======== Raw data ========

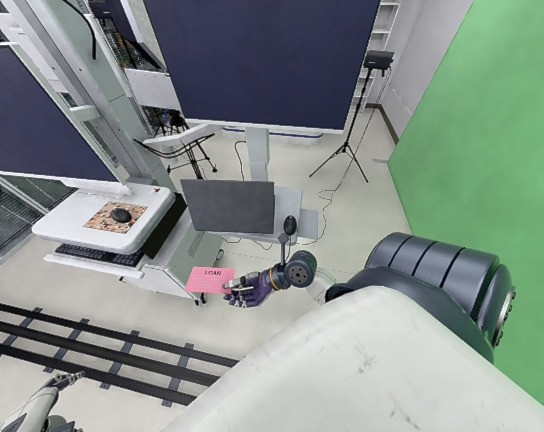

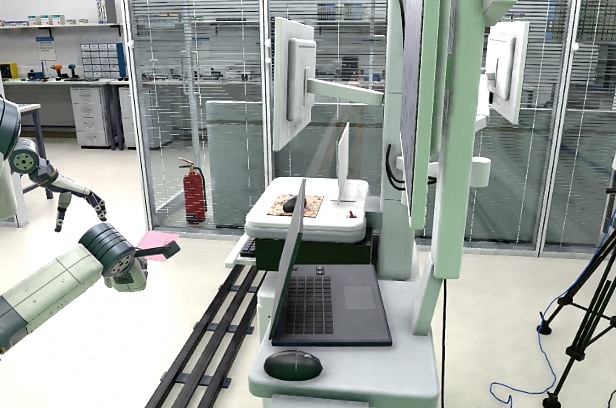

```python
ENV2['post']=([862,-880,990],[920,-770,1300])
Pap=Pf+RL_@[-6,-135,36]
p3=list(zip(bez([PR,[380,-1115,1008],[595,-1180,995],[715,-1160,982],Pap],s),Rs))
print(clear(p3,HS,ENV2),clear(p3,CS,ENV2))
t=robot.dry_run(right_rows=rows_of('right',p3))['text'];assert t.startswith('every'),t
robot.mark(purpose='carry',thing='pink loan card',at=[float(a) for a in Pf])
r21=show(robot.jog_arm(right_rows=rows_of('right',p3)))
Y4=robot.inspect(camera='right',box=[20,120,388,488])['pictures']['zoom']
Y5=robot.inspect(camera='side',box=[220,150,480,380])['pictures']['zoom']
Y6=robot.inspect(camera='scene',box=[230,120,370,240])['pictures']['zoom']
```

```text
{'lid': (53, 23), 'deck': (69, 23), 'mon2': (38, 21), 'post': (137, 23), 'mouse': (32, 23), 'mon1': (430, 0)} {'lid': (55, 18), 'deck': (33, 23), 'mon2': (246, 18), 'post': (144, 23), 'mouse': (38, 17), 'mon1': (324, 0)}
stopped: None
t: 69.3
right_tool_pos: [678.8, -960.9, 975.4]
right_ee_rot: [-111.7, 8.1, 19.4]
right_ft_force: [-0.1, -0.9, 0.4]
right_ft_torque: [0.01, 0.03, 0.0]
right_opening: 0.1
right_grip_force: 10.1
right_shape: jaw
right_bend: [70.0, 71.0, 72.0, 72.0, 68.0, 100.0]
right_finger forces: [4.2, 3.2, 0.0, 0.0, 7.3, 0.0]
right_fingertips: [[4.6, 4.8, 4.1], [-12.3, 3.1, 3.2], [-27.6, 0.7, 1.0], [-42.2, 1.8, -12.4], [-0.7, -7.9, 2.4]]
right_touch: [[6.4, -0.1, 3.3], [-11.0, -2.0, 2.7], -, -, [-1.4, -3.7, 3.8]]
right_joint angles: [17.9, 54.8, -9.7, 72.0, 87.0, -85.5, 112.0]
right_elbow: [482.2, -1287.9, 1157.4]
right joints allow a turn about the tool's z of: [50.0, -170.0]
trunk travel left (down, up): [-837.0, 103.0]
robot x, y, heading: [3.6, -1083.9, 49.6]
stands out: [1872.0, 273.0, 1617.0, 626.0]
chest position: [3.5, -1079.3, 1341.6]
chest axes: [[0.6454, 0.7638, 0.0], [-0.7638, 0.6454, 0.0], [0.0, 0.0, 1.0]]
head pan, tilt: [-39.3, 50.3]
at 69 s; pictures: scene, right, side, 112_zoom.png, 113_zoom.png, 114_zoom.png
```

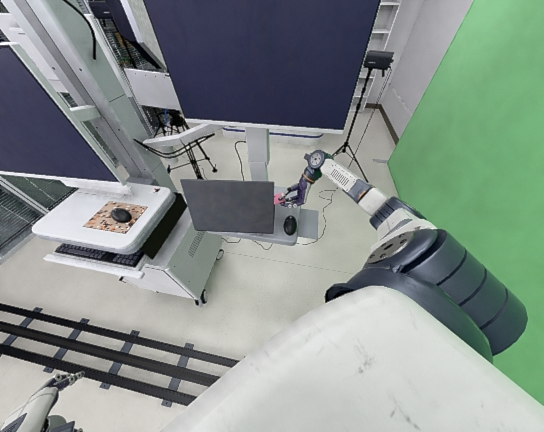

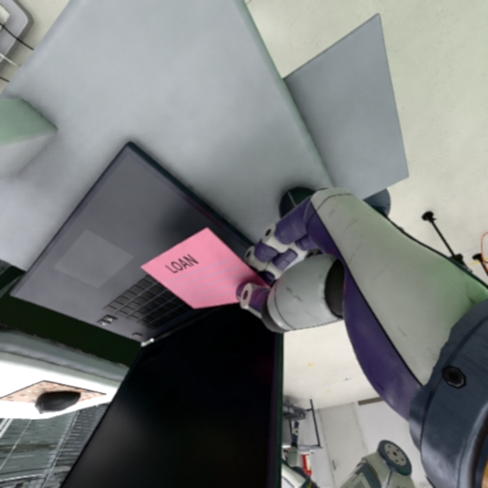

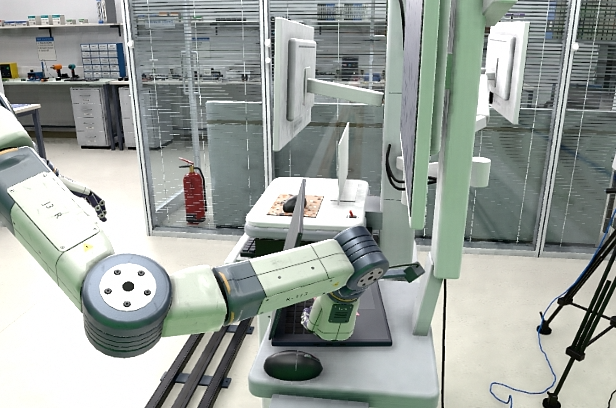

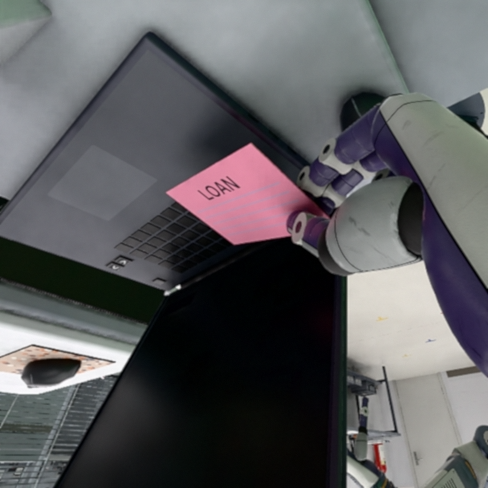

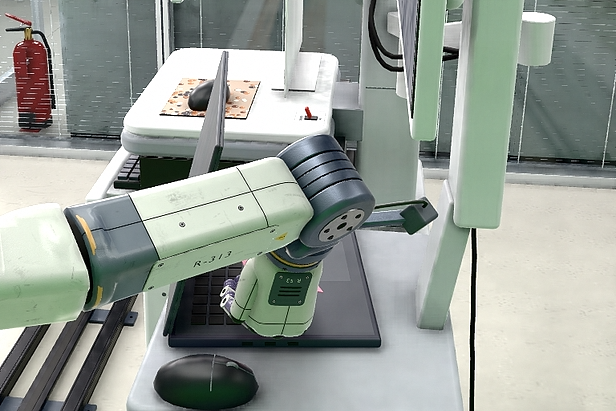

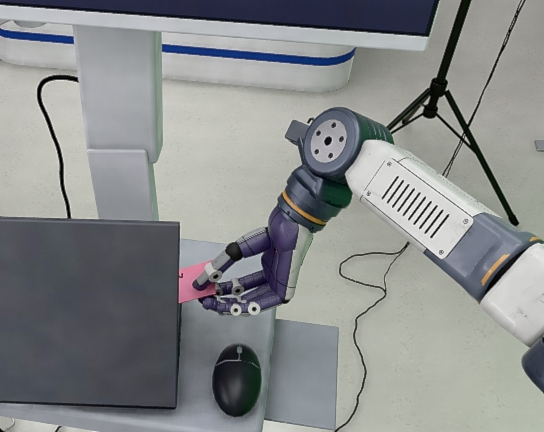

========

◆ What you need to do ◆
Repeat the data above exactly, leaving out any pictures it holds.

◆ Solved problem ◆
```python
ENV2['post']=([862,-880,990],[920,-770,1300])
Pap=Pf+RL_@[-6,-135,36]
p3=list(zip(bez([PR,[380,-1115,1008],[595,-1180,995],[715,-1160,982],Pap],s),Rs))
print(clear(p3,HS,ENV2),clear(p3,CS,ENV2))
t=robot.dry_run(right_rows=rows_of('right',p3))['text'];assert t.startswith('every'),t
robot.mark(purpose='carry',thing='pink loan card',at=[float(a) for a in Pf])
r21=show(robot.jog_arm(right_rows=rows_of('right',p3)))
Y4=robot.inspect(camera='right',box=[20,120,388,488])['pictures']['zoom']
Y5=robot.inspect(camera='side',box=[220,150,480,380])['pictures']['zoom']
Y6=robot.inspect(camera='scene',box=[230,120,370,240])['pictures']['zoom']
```

```text
{'lid': (53, 23), 'deck': (69, 23), 'mon2': (38, 21), 'post': (137, 23), 'mouse': (32, 23), 'mon1': (430, 0)} {'lid': (55, 18), 'deck': (33, 23), 'mon2': (246, 18), 'post': (144, 23), 'mouse': (38, 17), 'mon1': (324, 0)}
stopped: None
t: 69.3
right_tool_pos: [678.8, -960.9, 975.4]
right_ee_rot: [-111.7, 8.1, 19.4]
right_ft_force: [-0.1, -0.9, 0.4]
right_ft_torque: [0.01, 0.03, 0.0]
right_opening: 0.1
right_grip_force: 10.1
right_shape: jaw
right_bend: [70.0, 71.0, 72.0, 72.0, 68.0, 100.0]
right_finger forces: [4.2, 3.2, 0.0, 0.0, 7.3, 0.0]
right_fingertips: [[4.6, 4.8, 4.1], [-12.3, 3.1, 3.2], [-27.6, 0.7, 1.0], [-42.2, 1.8, -12.4], [-0.7, -7.9, 2.4]]
right_touch: [[6.4, -0.1, 3.3], [-11.0, -2.0, 2.7], -, -, [-1.4, -3.7, 3.8]]
right_joint angles: [17.9, 54.8, -9.7, 72.0, 87.0, -85.5, 112.0]
right_elbow: [482.2, -1287.9, 1157.4]
right joints allow a turn about the tool's z of: [50.0, -170.0]
trunk travel left (down, up): [-837.0, 103.0]
robot x, y, heading: [3.6, -1083.9, 49.6]
stands out: [1872.0, 273.0, 1617.0, 626.0]
chest position: [3.5, -1079.3, 1341.6]
chest axes: [[0.6454, 0.7638, 0.0], [-0.7638, 0.6454, 0.0], [0.0, 0.0, 1.0]]
head pan, tilt: [-39.3, 50.3]
at 69 s; pictures: scene, right, side, 112_zoom.png, 113_zoom.png, 114_zoom.png
```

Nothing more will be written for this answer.